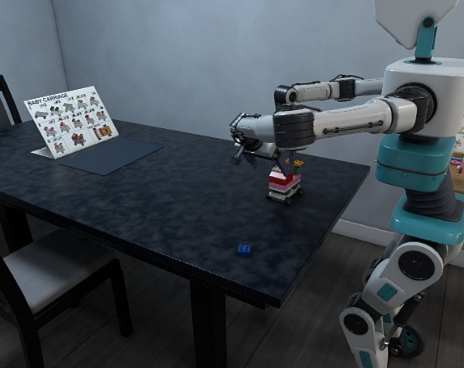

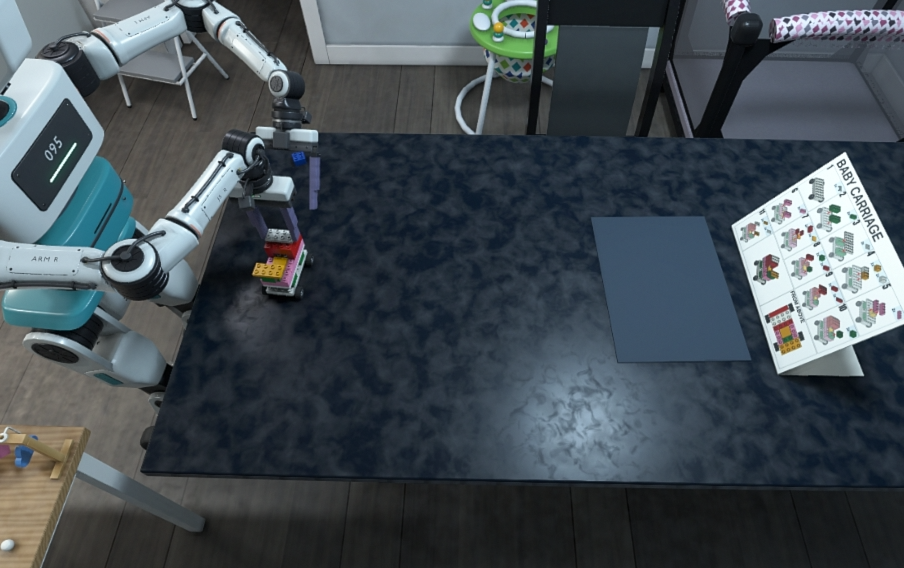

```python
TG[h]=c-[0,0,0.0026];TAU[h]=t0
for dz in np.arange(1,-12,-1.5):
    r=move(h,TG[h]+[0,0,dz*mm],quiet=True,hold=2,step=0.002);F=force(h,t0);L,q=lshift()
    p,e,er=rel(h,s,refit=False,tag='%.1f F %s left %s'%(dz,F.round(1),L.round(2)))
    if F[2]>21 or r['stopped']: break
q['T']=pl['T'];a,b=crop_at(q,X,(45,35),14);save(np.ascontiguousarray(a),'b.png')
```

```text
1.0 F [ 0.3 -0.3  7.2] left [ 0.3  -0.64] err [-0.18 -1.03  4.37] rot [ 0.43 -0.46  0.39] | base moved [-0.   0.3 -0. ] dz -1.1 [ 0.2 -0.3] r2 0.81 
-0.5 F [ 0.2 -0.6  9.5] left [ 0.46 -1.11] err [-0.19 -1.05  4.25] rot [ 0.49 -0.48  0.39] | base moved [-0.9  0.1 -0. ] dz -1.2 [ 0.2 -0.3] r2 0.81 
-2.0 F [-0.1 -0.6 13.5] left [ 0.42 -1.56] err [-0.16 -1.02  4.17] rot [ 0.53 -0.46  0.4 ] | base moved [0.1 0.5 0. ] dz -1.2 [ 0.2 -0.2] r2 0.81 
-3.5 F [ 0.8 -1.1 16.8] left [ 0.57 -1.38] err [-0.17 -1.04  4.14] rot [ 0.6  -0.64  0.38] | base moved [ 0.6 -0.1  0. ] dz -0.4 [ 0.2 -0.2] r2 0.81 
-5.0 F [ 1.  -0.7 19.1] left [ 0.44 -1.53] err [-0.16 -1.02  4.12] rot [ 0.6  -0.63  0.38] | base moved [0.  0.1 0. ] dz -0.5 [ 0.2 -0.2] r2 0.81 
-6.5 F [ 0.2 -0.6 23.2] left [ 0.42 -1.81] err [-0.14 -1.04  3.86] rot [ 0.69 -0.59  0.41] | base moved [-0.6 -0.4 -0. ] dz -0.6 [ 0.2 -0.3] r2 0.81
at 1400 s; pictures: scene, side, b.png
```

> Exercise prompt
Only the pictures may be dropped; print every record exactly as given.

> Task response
```python
TG[h]=c-[0,0,0.0026];TAU[h]=t0
for dz in np.arange(1,-12,-1.5):
    r=move(h,TG[h]+[0,0,dz*mm],quiet=True,hold=2,step=0.002);F=force(h,t0);L,q=lshift()
    p,e,er=rel(h,s,refit=False,tag='%.1f F %s left %s'%(dz,F.round(1),L.round(2)))
    if F[2]>21 or r['stopped']: break
q['T']=pl['T'];a,b=crop_at(q,X,(45,35),14);save(np.ascontiguousarray(a),'b.png')
```

```text
1.0 F [ 0.3 -0.3  7.2] left [ 0.3  -0.64] err [-0.18 -1.03  4.37] rot [ 0.43 -0.46  0.39] | base moved [-0.   0.3 -0. ] dz -1.1 [ 0.2 -0.3] r2 0.81 
-0.5 F [ 0.2 -0.6  9.5] left [ 0.46 -1.11] err [-0.19 -1.05  4.25] rot [ 0.49 -0.48  0.39] | base moved [-0.9  0.1 -0. ] dz -1.2 [ 0.2 -0.3] r2 0.81 
-2.0 F [-0.1 -0.6 13.5] left [ 0.42 -1.56] err [-0.16 -1.02  4.17] rot [ 0.53 -0.46  0.4 ] | base moved [0.1 0.5 0. ] dz -1.2 [ 0.2 -0.2] r2 0.81 
-3.5 F [ 0.8 -1.1 16.8] left [ 0.57 -1.38] err [-0.17 -1.04  4.14] rot [ 0.6  -0.64  0.38] | base moved [ 0.6 -0.1  0. ] dz -0.4 [ 0.2 -0.2] r2 0.81 
-5.0 F [ 1.  -0.7 19.1] left [ 0.44 -1.53] err [-0.16 -1.02  4.12] rot [ 0.6  -0.63  0.38] | base moved [0.  0.1 0. ] dz -0.5 [ 0.2 -0.2] r2 0.81 
-6.5 F [ 0.2 -0.6 23.2] left [ 0.42 -1.81] err [-0.14 -1.04  3.86] rot [ 0.69 -0.59  0.41] | base moved [-0.6 -0.4 -0. ] dz -0.6 [ 0.2 -0.3] r2 0.81
at 1400 s; pictures: scene, side, b.png
```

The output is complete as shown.